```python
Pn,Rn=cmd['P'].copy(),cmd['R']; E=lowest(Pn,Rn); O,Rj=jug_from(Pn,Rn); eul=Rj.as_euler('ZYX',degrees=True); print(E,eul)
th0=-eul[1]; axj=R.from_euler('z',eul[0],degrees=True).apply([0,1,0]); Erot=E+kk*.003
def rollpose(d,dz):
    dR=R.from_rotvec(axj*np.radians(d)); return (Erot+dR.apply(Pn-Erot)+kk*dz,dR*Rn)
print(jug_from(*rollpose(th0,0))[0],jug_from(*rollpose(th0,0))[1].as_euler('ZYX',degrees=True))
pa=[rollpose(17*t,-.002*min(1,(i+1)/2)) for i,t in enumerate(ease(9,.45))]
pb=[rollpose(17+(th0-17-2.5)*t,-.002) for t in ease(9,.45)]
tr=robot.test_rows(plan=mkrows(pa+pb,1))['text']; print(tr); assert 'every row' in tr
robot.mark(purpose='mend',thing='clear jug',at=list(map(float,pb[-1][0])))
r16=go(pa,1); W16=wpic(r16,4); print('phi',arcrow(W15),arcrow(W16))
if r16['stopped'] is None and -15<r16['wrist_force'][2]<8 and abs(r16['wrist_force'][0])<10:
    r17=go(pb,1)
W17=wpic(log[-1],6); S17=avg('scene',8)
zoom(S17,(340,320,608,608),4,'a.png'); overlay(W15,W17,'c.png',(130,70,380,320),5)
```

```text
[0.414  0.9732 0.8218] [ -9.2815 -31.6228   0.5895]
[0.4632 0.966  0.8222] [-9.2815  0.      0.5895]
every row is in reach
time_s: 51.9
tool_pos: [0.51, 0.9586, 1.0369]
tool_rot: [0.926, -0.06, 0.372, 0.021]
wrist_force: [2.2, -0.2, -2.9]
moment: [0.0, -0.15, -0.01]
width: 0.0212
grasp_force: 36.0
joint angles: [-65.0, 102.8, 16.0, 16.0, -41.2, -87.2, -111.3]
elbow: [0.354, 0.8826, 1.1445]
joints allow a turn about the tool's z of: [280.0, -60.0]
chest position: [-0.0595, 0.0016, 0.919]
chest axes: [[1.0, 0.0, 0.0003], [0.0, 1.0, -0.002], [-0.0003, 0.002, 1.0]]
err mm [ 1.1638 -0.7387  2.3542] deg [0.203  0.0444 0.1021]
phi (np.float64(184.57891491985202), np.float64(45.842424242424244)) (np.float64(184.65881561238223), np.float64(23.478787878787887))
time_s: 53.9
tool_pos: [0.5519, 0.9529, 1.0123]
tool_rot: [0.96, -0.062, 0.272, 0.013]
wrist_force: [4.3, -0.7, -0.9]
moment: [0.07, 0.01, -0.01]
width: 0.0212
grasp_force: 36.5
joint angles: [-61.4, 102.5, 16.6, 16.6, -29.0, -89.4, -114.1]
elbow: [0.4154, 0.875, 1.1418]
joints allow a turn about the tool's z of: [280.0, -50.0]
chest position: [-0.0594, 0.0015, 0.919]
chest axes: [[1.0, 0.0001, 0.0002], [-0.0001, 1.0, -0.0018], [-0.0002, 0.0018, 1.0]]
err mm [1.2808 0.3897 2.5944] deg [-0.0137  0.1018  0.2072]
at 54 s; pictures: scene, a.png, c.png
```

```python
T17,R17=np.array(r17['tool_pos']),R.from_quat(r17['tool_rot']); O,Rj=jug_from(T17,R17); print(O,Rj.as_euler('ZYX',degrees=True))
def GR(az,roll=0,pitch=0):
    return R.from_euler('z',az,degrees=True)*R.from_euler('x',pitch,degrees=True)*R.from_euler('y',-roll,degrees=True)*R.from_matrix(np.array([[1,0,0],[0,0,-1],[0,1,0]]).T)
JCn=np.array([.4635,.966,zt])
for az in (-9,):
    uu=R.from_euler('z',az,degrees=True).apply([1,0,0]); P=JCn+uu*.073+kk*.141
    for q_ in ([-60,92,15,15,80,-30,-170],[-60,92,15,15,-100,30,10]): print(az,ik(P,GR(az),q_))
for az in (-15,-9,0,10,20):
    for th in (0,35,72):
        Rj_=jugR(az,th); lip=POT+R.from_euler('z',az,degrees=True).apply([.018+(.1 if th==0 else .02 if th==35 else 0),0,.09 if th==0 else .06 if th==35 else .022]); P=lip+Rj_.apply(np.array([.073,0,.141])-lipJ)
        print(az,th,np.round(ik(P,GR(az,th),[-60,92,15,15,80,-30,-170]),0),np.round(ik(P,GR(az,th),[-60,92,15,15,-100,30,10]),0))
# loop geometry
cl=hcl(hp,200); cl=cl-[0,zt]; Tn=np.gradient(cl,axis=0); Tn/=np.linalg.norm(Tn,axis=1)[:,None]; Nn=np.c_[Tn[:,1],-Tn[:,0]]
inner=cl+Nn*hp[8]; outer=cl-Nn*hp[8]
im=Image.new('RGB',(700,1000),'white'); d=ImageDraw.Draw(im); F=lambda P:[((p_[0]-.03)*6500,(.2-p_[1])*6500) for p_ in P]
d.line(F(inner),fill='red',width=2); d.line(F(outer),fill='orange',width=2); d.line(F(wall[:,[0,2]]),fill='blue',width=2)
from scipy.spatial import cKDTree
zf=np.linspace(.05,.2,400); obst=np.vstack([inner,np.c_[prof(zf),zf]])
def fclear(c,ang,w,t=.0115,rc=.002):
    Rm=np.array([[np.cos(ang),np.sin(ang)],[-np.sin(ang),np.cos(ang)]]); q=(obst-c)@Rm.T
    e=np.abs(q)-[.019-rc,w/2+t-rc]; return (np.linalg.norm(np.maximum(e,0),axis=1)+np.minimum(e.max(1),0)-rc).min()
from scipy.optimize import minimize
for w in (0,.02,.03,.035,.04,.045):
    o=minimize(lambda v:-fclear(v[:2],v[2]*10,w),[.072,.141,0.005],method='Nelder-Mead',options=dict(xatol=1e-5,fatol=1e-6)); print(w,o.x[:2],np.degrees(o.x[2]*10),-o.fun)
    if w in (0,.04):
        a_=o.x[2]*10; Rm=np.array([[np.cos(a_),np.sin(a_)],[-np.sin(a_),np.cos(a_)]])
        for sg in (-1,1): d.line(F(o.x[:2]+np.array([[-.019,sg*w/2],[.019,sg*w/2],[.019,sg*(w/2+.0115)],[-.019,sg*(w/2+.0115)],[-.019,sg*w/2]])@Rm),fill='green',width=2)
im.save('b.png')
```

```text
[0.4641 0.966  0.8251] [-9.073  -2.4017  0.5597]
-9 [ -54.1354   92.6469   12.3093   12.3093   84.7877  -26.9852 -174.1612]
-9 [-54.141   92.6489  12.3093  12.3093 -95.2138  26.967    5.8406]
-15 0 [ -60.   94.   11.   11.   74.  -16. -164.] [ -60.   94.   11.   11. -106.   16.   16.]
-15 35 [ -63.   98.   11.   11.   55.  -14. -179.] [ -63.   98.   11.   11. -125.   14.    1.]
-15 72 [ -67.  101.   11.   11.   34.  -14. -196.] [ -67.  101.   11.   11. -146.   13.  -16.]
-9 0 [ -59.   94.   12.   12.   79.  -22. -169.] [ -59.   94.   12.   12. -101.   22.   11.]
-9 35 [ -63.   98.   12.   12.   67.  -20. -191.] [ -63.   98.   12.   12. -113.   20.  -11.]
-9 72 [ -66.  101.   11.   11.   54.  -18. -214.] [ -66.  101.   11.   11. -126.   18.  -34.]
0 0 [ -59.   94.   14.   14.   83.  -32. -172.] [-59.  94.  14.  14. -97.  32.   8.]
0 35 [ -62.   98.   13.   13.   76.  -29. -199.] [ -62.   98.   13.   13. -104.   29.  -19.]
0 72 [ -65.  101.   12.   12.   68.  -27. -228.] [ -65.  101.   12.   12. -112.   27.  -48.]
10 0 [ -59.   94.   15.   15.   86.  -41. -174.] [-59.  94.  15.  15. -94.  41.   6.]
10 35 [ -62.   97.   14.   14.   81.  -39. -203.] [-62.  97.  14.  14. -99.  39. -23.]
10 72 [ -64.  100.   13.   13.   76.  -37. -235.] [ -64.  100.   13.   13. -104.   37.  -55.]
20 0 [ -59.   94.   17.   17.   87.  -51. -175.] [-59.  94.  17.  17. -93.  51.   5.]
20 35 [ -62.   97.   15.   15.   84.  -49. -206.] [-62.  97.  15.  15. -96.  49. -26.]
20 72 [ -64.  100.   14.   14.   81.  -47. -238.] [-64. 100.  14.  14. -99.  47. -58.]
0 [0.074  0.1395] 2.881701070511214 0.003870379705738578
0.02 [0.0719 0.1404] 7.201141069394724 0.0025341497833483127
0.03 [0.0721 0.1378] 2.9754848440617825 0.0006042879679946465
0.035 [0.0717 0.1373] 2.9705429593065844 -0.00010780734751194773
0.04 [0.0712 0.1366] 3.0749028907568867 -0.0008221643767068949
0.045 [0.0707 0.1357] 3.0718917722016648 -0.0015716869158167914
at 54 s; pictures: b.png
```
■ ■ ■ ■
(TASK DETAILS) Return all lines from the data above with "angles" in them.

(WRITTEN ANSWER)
joint angles: [-65.0, 102.8, 16.0, 16.0, -41.2, -87.2, -111.3]
joint angles: [-61.4, 102.5, 16.6, 16.6, -29.0, -89.4, -114.1]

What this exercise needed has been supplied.